Hace
sólo un momento que acabo de llegar a casa, pero no pude evitar sentarme
inmediatamente en la computadora y escribir esto que estás leyendo.
Con el paso del tiempo, me fui olvidando poco a poco de esos aires de Navidad que comenzaban, cuando yo era niño, los primeros días de diciembre, cuando terminaban las
clases.
Entre el olor de los jazmines y los duraznos, los
chicos jugábamos al aire libre bajo un sol de fuego y la mirada vigilante y
protectora de nuestros padres.
Insensiblemente nos deslizábamos hacia el próximo año, con esa parada tan emotiva en el encuentro familiar de Nochebuena, donde todo prometía ser bueno y feliz para siempre. Luego, pasaron muchos años y
muchas cosas se fueron olvidando.
Pero fue justamente esta tarde cuando recuperé el significado de estos días.
Volveré a sentirlos como cuando era un niño de diez años,
hace ya
más de sesenta y cinco.
Pero basta de cháchara, que aquí va la explicación.
Vengo del dentista, donde desde hace casi un mes voy dos veces por semana por un largo
tratamiento. Viajo desde Belgrano hasta
Villa Pueyrredón, y de regreso tomo hasta Cabildo el ómnibus 107 ó el 114 en la
esquina de las avenidas Mosconi y Constituyentes.
Fue en Mosconi, una ancha avenida de una sola mano, donde esperando
por primera vez en la parada, observé a un muchacho de rasgos aindiados, de
no más de diecisiete o dieciocho años, que como tantos otros, trata de sobrevivir mostrando a su
público, en su mayoría automovilistas al
principio indiferentes, lo que sabe
hacer, cosa que, como vi varias veces,
lo hacía merecedor tanto de un aplauso como de una aprobación en
dinero.
Me dejó paralizado de asombro. Dejé pasar varios colectivos y repetía su
número cada corte de semáforo, una vez tras otra.

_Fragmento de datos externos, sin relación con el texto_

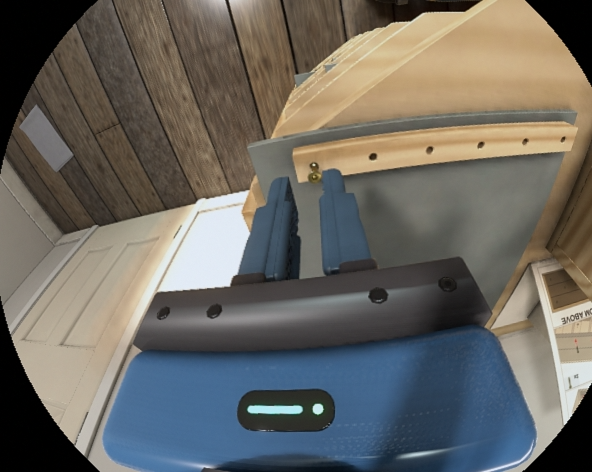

Su número era de circo, de los
mejores circos. Hacía malabarismos no con pelotitas ni clavas de madera, sino
con tres machetes de gran tamaño, que
golpeaba uno con otro cada tanto, para probar su legitimidad con su pesado
sonido metálico.
Los arrojaba a gran altura, girando, y los recogía con seguridad por el mango. Cada tanto se
desplazaba un poco y tomaba uno de ellos de su espalda, por supuesto sin mirar, y lo volvía a la ronda con los otros dos machetes. Lo mismo
hacía levantando una pierna y pasándolo
por debajo de la rodilla, e incorporándolo luego en sincronía al ciclo de los otros dos elementos, todo a gran
velocidad.
En un momento, colocó un machete vertical
con el mango sobre su nariz, y caminó varios metros teniéndolo en equilibrio
mientras arrojaba los otros al aire, siempre girando, recogiéndolos y
volviéndolos a tirar, hasta que con un impulso de su cabeza arrojó al aire el
que tenía montado en su nariz y reconstituyó otra vez su trío de machetes voladores.
Nunca perdió el control sobre sus filosos instrumentos ni fue ninguno a
parar al suelo. No había visto nunca nada igual. Quien tiene un dominio neuromuscular
semejante, es un fenómeno.
Mientras esperaba el cambio de
luces para exhibir su número, el muchacho se tomó un descanso y se acercó a la
parada de ómnibus, lo que aproveché para
felicitarlo con admiración.
Le pregunté
donde había aprendido su destreza y si sabía que lo suyo era un espectáculo
circense de mucha calidad; también le dije que debía hacerse conocer por medio
de la televisión o la radio; a lo que contestó que varias personas le habían dicho antes lo mismo.
Aseguró que lo que sabía, lo
había aprendido de otra gente que como él, vivía en la calle, que no quería obligaciones ni horarios, era libre y ganaba lo suficiente, moneda a
moneda, haciendo lo que le gustaba.
Lo decía todo en un castellano
perfectamente claro pero con un acento
cantarino que mostraba a las claras su origen guaraní.
Lo volví a ver cuatro o cinco veces sucesivas, coincidiendo con la
espera del ómnibus después de cada sesión con mi dentista.
La firmeza con que decía esto y la expresión de sus ojos, parecían un canto a la libertad. En un primer momento creí que era un ser libre y feliz.
Meditando sobre esto, llegué a la conclusión de que sólo un
gran dolor y una gran resistencia al mismo tiempo, podían combinarse en una persona y hacer soportable la soledad de la calle y el
dolor entre una multitud ajena.
El miércoles pasado lo vi
trabajando más rápido que de costumbre. En los quince minutos que estuve
esperando el ómnibus, no descansó.
Cuando cambiaba la luz y terminaba su acto en Mosconí, volaba a Constituyentes y así alternó su número sin
descanso entre las dos avenidas. No sé cuántas veces lo habrá hecho ni cuantas
horas al día, pero hoy, 21 de diciembre,
terminé con el dentista y me extrañó no
ver al joven fenómeno luciéndose con sus machetes en el
cruce de las dos avenidas.
Me acerqué al puesto de diarios de la esquina y le pregunté al encargado si sabía algo de él. -Si
señor, me dijo-. Andrés vino a Buenos Aires hace cinco años a buscar a su
padre, pero no lo encontró. Ayer completó
el dinero del pasaje para volver a Oberá,
Misiones, a pasar la Navidad con su madre, ¡Hace
cinco años que no la ve!...
Me sentí feliz y emocionado por
haber sido testigo de este episodio de la calle.
Desde hoy, para mí, Diciembre y las Fiestas Navideñas volvieron a oler a jazmines y duraznos.